I tried to prepare myself for the possibility that we might not be coming home with this baby.
Finally, we got our wristbands from Nurse Ratchet (that's what we called her). And we were (grudgingly) allowed in to the nursery at last. Eryn was still under anesthesia, and had not been brought up from surgery yet. And even though we were dying to hold this little guy, we decided to wait. To wait until Eryn was up in the maternity ward and could hold him, 'first'.
Our poor son was blue and purple all over from hours of banging up against Eryn's coccyx.
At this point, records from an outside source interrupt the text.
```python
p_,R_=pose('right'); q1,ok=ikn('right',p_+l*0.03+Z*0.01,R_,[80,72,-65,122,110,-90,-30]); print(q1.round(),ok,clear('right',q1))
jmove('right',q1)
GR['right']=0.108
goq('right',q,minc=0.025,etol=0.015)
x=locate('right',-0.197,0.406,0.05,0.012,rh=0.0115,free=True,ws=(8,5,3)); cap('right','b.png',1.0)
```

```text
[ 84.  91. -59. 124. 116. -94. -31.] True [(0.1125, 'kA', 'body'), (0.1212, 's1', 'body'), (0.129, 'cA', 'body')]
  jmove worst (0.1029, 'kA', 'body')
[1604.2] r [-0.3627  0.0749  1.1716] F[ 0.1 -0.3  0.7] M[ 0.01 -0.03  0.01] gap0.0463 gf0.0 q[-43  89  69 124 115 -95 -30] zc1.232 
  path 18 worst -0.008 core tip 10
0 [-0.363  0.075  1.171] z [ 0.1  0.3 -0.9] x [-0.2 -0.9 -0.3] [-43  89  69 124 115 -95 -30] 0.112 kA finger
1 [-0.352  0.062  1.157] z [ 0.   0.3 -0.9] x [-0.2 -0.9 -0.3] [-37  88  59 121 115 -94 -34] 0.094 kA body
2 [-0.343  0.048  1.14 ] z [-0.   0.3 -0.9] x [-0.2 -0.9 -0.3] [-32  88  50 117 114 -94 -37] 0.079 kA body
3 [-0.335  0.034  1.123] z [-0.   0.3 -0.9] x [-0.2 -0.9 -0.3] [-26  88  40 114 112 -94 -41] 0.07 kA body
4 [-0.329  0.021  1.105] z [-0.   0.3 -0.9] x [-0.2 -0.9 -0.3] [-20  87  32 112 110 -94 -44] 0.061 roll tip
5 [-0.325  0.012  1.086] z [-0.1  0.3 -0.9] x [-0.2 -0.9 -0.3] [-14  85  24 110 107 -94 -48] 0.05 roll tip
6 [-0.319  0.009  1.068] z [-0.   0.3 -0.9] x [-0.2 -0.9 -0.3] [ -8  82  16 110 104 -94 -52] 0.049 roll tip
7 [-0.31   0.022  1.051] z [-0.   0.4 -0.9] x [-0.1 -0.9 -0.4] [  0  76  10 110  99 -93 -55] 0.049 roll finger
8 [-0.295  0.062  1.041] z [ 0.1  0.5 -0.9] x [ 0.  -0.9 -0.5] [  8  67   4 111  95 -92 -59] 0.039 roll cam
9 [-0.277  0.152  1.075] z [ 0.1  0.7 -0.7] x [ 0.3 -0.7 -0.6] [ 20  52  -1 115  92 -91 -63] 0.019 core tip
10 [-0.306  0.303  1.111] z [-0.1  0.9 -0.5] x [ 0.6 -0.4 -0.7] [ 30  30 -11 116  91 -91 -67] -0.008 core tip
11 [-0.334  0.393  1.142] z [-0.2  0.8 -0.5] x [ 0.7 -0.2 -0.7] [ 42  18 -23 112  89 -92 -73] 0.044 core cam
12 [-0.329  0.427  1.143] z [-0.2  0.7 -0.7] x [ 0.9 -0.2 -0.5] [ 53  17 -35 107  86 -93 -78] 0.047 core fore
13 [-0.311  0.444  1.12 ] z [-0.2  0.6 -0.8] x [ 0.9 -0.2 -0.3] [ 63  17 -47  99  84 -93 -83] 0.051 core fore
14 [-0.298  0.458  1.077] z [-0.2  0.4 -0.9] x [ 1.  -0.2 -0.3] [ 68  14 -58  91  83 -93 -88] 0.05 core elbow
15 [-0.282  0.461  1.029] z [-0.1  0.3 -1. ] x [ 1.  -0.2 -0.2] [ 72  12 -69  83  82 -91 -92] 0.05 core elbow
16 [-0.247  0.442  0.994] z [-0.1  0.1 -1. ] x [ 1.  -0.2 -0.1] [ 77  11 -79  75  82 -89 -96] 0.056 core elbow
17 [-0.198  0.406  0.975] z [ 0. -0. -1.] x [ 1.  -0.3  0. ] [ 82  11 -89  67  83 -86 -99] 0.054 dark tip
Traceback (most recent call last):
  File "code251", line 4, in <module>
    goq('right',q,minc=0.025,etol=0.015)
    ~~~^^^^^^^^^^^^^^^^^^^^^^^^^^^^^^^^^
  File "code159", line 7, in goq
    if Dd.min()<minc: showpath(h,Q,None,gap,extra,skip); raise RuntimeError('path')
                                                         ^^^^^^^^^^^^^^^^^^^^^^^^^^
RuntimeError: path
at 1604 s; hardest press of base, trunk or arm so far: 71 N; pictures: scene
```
He had a huge lump on his forehead above his eye, and he had a little bit of jaundice to boot. He looked pretty awful, but I couldn't get enough of looking at him. To me, he was the most beautiful thing I had ever seen in my entire time on earth. And at that moment as we bent over his crib, tears falling in big glops from my face, my husband and I chose his name. We had been waffling between two, and picked the one that sounded the strongest. Because he was a fighter. It was obvious he deserved a strong name to go along with him through life.
And there he was. Our handsome man. The most beautiful creature alive. Bruises and all. It had taken us so much to get to that point. It almost didn't feel real. I felt like I was watching a movie, and this was all happening to someone else, at times.
We have come so far over this past year. It has been an amazing year. I have seen him grow from a tiny infant who needed us for everything, to a boy--a child, who tells us what he wants or needs (in his own, pre-verbal ways) who laughs, who giggles, who interacts with the world. We have an amazing son. He is so sweet and gentle, yet brave and fearless and strong. I know he is only one, but his personality is already fully asserted. He's not my little Baby Boy any more! He is our Handsome Man!
One whole year as a family. One whole year as (gulp!) a mom!
Today is a day to celebrate, and to remember, and to give thanks. Today I will call Eryn to see how she's doing, and to honor her, and words will fail me again, I'm sure.